The ballistic flight path of such a weapon is almost impossible to predict; accordingly, neutralizing a missile also poses difficulties. The combat power of the projectile is 20 Mt. If this ammunition explodes at a low altitude, the communication, control, and missile defense systems will fail.

Modifications of the above missile launcher can also be used for peaceful purposes.

Among solid fuel missiles, the RT-23 UTTH is considered especially powerful. Such a device is based autonomously (mobile). In the stationary prototype station (“15Zh60”), the starting thrust is 0.3 higher compared to the mobile version.

Missile launches carried out directly from stations are difficult to neutralize, because the number of projectiles can reach 92 units.

Missile systems and installations of the foreign defense industry

The height of the ballistic trajectory of the American Minuteman-3 missile is not very different from the flight characteristics of domestic inventions.

The complex, which was developed in the USA, is the only “defender” North America among weapons of this type up to today. Despite the age of the invention, the stability indicators of the gun are quite good in present time, because the complex’s missiles could withstand missile defense, as well as hit a target with high level protection. The active part of the flight is short and lasts 160 seconds.

Another American invention is the Peakkeeper. It could also ensure an accurate hit on the target thanks to the most favorable trajectory of ballistic movement. Experts say that combat capabilities the given complex is almost 8 times higher than that of the Minuteman. The Peacekeeper's combat duty was 30 seconds.

Projectile flight and movement in the atmosphere

From the dynamics section we know the influence of air density on the speed of movement of any body in various layers of the atmosphere. The function of the last parameter takes into account the dependence of density directly on flight altitude and is expressed as a function of:

N (y) = 20000-y/20000+y;

where y is the height of the projectile (m).

The parameters and trajectory of an intercontinental ballistic missile can be calculated using special computer programs. The latter will provide statements, as well as data on flight altitude, speed and acceleration, and the duration of each stage.

The experimental part confirms the calculated characteristics and proves that the speed is influenced by the shape of the projectile (the better the streamlining, the higher the speed).

Guided weapons of mass destruction of the last century

All weapons of this type can be divided into two groups: ground and airborne. Ground-based devices are those that are launched from stationary stations (for example, mines). Aviation, accordingly, is launched from a carrier ship (aircraft).

The ground-based group includes ballistic, cruise and anti-aircraft missiles. Aviation - projectile aircraft, ADB and guided air combat missiles.

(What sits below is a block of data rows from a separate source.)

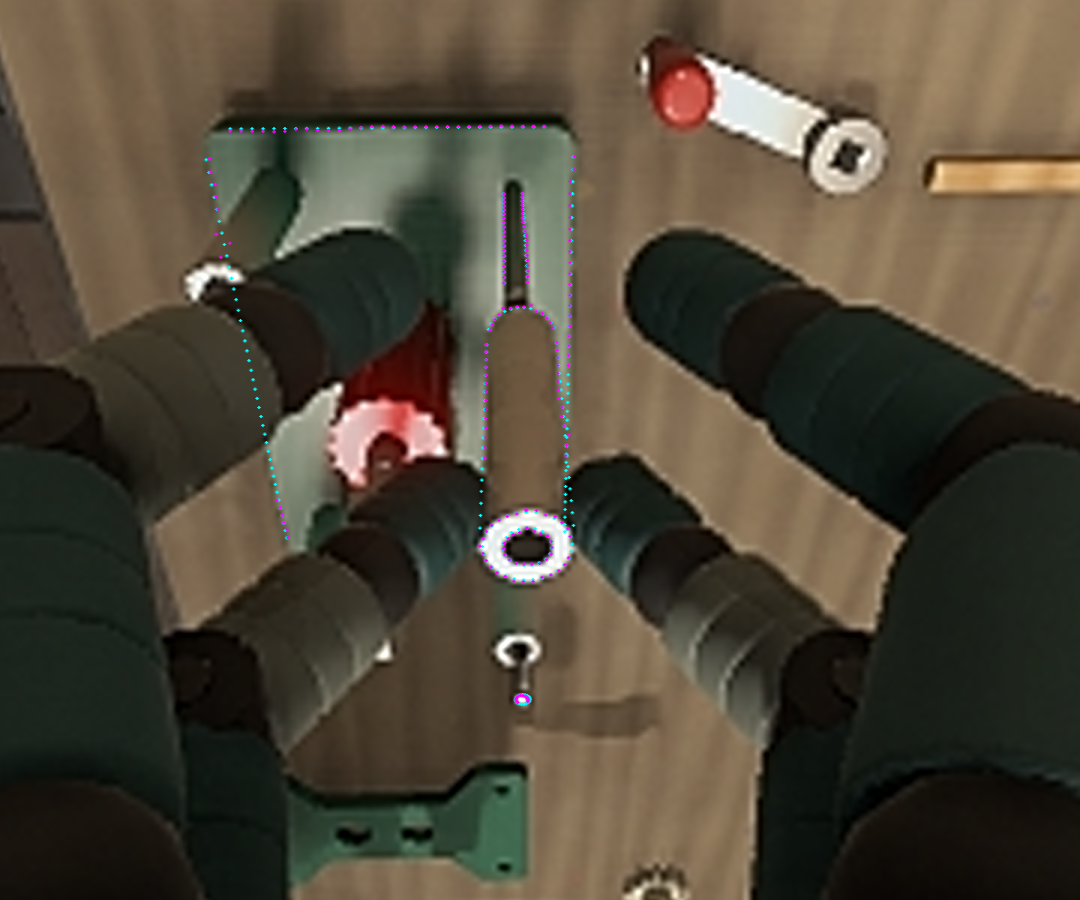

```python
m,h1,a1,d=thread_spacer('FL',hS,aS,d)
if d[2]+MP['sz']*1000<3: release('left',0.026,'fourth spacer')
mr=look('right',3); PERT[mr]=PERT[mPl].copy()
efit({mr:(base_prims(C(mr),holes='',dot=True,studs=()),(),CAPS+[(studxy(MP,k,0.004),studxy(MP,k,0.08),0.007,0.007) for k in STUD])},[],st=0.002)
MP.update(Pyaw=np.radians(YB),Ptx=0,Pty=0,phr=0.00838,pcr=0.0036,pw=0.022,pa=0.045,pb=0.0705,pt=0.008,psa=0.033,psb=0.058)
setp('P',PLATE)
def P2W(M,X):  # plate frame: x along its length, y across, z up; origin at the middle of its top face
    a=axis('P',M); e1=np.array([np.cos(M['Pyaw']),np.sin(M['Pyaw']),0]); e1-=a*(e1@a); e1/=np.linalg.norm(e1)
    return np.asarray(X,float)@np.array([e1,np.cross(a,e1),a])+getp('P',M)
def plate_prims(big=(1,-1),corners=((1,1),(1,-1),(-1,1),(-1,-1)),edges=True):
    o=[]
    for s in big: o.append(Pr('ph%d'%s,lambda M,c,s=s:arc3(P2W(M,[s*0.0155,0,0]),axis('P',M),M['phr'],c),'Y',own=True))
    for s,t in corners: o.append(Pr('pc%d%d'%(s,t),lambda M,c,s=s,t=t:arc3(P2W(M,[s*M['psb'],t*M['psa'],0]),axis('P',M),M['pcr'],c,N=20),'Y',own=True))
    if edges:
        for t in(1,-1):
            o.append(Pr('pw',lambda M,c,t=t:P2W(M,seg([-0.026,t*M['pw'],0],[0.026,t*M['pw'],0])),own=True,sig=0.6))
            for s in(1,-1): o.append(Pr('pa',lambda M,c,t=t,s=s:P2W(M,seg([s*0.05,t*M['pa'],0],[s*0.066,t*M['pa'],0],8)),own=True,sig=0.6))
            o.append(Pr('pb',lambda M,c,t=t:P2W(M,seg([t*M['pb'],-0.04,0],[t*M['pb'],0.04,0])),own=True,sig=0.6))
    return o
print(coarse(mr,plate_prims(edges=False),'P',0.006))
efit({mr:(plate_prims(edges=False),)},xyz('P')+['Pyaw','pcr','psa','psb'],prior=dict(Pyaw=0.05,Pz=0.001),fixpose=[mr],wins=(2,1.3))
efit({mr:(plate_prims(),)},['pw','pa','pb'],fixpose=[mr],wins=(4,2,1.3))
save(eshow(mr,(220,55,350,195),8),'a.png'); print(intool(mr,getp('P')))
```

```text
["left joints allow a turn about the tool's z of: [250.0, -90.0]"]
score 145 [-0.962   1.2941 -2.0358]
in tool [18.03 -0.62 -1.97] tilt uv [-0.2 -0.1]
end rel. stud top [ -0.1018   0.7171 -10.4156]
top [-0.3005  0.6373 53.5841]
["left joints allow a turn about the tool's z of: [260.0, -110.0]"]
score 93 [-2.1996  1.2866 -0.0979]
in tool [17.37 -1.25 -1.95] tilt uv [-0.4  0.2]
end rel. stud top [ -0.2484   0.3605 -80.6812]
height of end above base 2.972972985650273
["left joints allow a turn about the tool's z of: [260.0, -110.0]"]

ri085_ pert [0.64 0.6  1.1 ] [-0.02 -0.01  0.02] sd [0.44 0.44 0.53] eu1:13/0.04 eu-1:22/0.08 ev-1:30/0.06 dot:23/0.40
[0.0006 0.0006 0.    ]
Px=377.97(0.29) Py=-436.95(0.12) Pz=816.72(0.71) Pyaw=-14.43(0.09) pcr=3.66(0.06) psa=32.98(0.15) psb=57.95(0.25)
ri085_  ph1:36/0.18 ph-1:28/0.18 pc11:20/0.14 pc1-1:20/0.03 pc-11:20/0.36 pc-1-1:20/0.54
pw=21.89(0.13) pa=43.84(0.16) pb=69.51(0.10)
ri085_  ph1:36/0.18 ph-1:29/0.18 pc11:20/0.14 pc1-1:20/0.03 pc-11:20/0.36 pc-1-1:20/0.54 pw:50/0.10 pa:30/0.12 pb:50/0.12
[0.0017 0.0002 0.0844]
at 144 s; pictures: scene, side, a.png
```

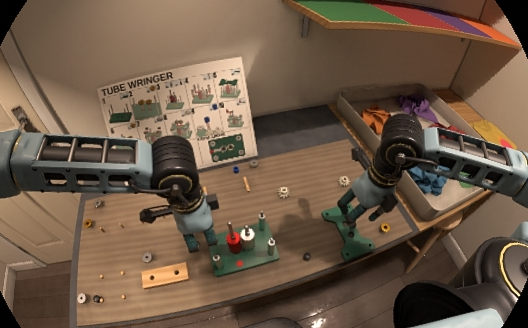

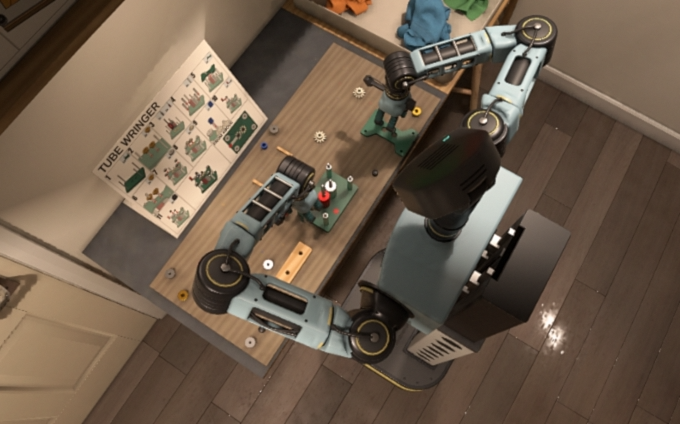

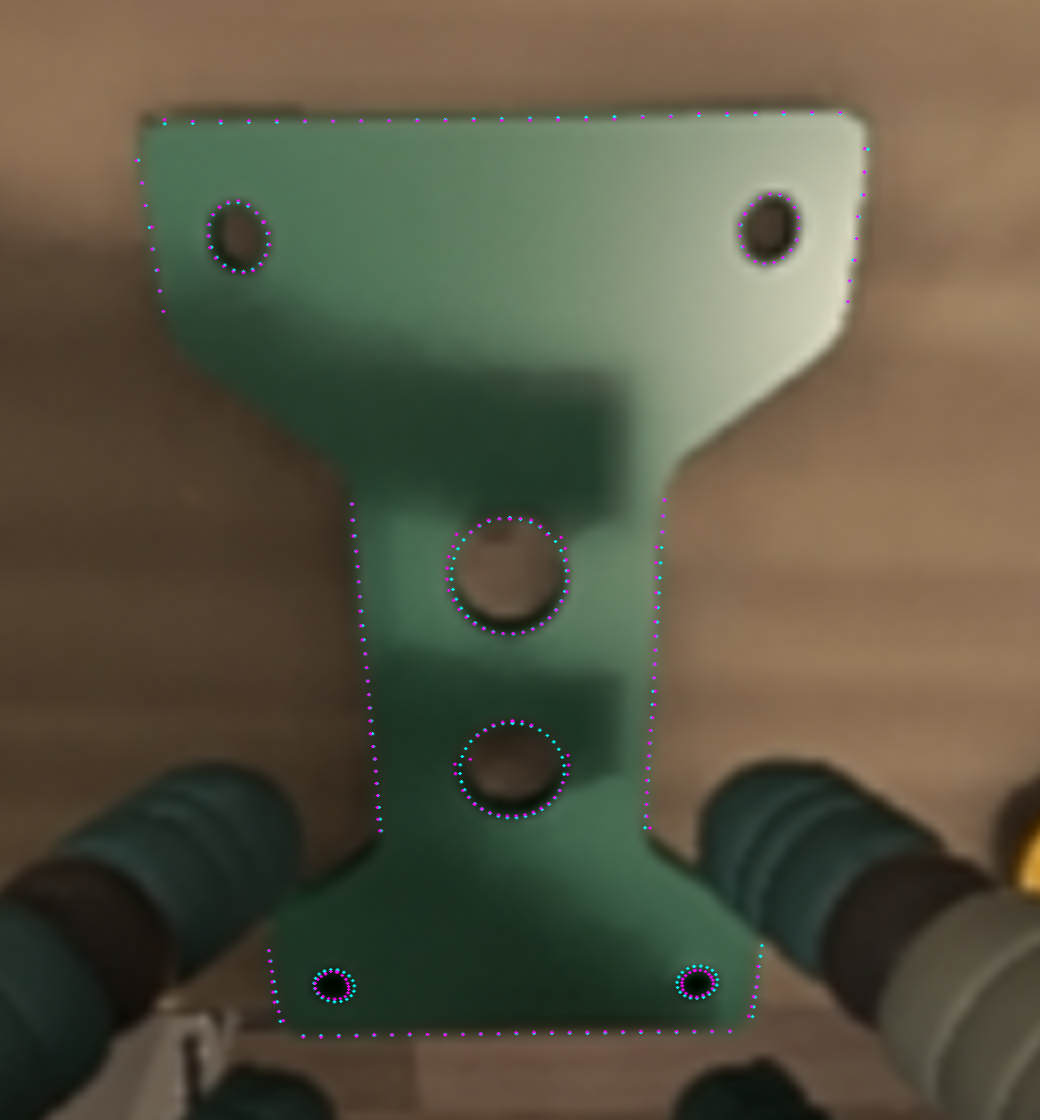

The main characteristic of calculating the ballistic trajectory is the altitude (several thousand kilometers above the atmospheric layer). At a given level above the ground, projectiles reach high speeds and create enormous difficulties for their detection and neutralization of missile defense.

Well-known ballistic missiles that are designed for average range flights are: “Titan”, “Thor”, “Jupiter”, “Atlas”, etc.

The ballistic trajectory of a missile, which is launched from a point and hits specified coordinates, has the shape of an ellipse. The size and length of the arc depends on the initial parameters: speed, launch angle, mass. If the projectile speed is equal to the first cosmic speed (8 km/s), a military weapon, which is launched parallel to the horizon, will turn into a satellite of the planet with a circular orbit.

Despite constant improvements in the field of defense, the flight path of a military projectile remains virtually unchanged. At the moment, technology is not able to violate the laws of physics that all bodies obey. A small exception are homing missiles - they can change direction depending on the movement of the target.

Inventors anti-missile systems they are also modernizing and developing a weapon to destroy funds mass destruction new generation.